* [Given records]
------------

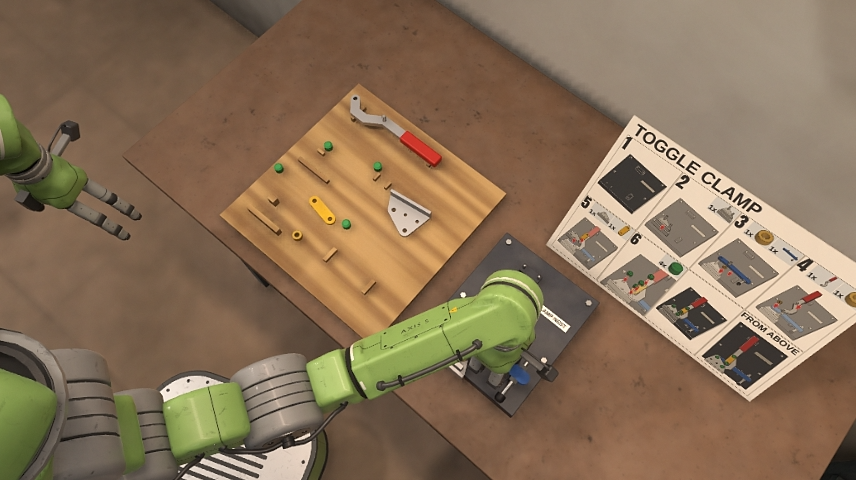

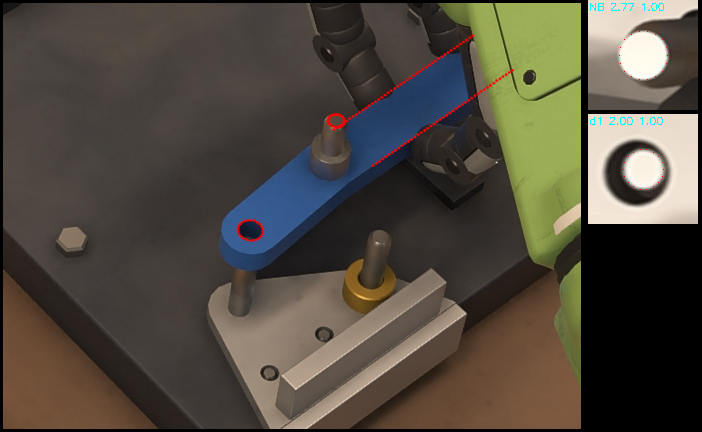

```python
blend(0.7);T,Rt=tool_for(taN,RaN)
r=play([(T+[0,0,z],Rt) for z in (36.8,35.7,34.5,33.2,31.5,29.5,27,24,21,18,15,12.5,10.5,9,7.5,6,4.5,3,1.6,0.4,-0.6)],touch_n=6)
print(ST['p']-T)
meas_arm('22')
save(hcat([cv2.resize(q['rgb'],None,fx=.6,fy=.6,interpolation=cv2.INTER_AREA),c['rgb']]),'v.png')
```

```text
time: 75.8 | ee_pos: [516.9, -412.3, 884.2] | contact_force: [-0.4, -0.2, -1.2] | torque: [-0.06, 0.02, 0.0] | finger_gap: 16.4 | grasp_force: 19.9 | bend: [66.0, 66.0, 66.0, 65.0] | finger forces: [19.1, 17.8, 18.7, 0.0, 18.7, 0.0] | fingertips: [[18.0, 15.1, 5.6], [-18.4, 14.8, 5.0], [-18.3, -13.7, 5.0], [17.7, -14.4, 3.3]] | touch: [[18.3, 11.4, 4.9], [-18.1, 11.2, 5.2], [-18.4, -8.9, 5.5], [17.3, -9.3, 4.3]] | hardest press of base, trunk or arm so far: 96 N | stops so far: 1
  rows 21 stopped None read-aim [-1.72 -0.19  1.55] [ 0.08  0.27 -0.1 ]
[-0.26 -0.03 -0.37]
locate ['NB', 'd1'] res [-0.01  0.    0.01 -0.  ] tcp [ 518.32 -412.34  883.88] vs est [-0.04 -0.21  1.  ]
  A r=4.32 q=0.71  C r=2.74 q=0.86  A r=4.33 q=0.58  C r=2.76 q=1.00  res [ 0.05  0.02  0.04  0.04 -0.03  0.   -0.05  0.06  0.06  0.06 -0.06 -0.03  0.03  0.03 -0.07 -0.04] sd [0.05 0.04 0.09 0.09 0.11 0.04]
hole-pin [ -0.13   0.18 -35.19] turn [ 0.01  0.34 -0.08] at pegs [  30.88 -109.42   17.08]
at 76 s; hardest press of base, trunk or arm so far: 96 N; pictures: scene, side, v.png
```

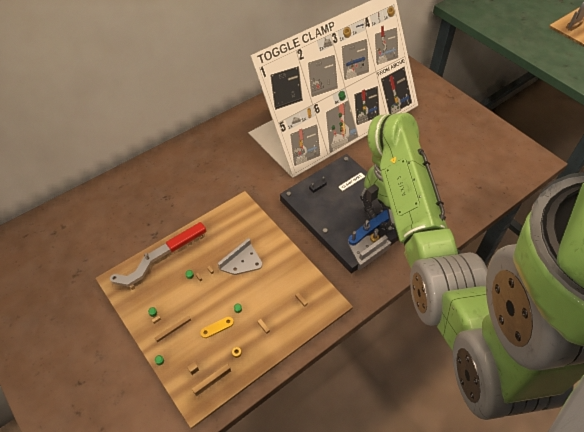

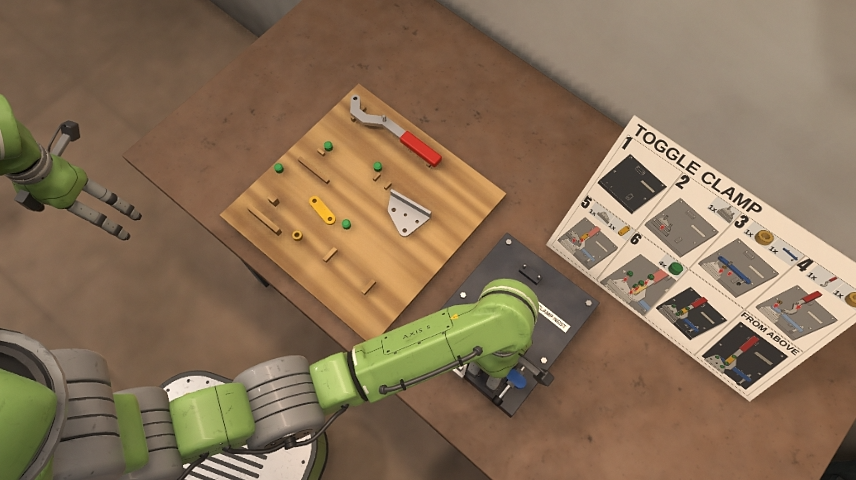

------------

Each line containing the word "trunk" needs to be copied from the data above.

time: 75.8 | ee_pos: [516.9, -412.3, 884.2] | contact_force: [-0.4, -0.2, -1.2] | torque: [-0.06, 0.02, 0.0] | finger_gap: 16.4 | grasp_force: 19.9 | bend: [66.0, 66.0, 66.0, 65.0] | finger forces: [19.1, 17.8, 18.7, 0.0, 18.7, 0.0] | fingertips: [[18.0, 15.1, 5.6], [-18.4, 14.8, 5.0], [-18.3, -13.7, 5.0], [17.7, -14.4, 3.3]] | touch: [[18.3, 11.4, 4.9], [-18.1, 11.2, 5.2], [-18.4, -8.9, 5.5], [17.3, -9.3, 4.3]] | hardest press of base, trunk or arm so far: 96 N | stops so far: 1
at 76 s; hardest press of base, trunk or arm so far: 96 N; pictures: scene, side, v.png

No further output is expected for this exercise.